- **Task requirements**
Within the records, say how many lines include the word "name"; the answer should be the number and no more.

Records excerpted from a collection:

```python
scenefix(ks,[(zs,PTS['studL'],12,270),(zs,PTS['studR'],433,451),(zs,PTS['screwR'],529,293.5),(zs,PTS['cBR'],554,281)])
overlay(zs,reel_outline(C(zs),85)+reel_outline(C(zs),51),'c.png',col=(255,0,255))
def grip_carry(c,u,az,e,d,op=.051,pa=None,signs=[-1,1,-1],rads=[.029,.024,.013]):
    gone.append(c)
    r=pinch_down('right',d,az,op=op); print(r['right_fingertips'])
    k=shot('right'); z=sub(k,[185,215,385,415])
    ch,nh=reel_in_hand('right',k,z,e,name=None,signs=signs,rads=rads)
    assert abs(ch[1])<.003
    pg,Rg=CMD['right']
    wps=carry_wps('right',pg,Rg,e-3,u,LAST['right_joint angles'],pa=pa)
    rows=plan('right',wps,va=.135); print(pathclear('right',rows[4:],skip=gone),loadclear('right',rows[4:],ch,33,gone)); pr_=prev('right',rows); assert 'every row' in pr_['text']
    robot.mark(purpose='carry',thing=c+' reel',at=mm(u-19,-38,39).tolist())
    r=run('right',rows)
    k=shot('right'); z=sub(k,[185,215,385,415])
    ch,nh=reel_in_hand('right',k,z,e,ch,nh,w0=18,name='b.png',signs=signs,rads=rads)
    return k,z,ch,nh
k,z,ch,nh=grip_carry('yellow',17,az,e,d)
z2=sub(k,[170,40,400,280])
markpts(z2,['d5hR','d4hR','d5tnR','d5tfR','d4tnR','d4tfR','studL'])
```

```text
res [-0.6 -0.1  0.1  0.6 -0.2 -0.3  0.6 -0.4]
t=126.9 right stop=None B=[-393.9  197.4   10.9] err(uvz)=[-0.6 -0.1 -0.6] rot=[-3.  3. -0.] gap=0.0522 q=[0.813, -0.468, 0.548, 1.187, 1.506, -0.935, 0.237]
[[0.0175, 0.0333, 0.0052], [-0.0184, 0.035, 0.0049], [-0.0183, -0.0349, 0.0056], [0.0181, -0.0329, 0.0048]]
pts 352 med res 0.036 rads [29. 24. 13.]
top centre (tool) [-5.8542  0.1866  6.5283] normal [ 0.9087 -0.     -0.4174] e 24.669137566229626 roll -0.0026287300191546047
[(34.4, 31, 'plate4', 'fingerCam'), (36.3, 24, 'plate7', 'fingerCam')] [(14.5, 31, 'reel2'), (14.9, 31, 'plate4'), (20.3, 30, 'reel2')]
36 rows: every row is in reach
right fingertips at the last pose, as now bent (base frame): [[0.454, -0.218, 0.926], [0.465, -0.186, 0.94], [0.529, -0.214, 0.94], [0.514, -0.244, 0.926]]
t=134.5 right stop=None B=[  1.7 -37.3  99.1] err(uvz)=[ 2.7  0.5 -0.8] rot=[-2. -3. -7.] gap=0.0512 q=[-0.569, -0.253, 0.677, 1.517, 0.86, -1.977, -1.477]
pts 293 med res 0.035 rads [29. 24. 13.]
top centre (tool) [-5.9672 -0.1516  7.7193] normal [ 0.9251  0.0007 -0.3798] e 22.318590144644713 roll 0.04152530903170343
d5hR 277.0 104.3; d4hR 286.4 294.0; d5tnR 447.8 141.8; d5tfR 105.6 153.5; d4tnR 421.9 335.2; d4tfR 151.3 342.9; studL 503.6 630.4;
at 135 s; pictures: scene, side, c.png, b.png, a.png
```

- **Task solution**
2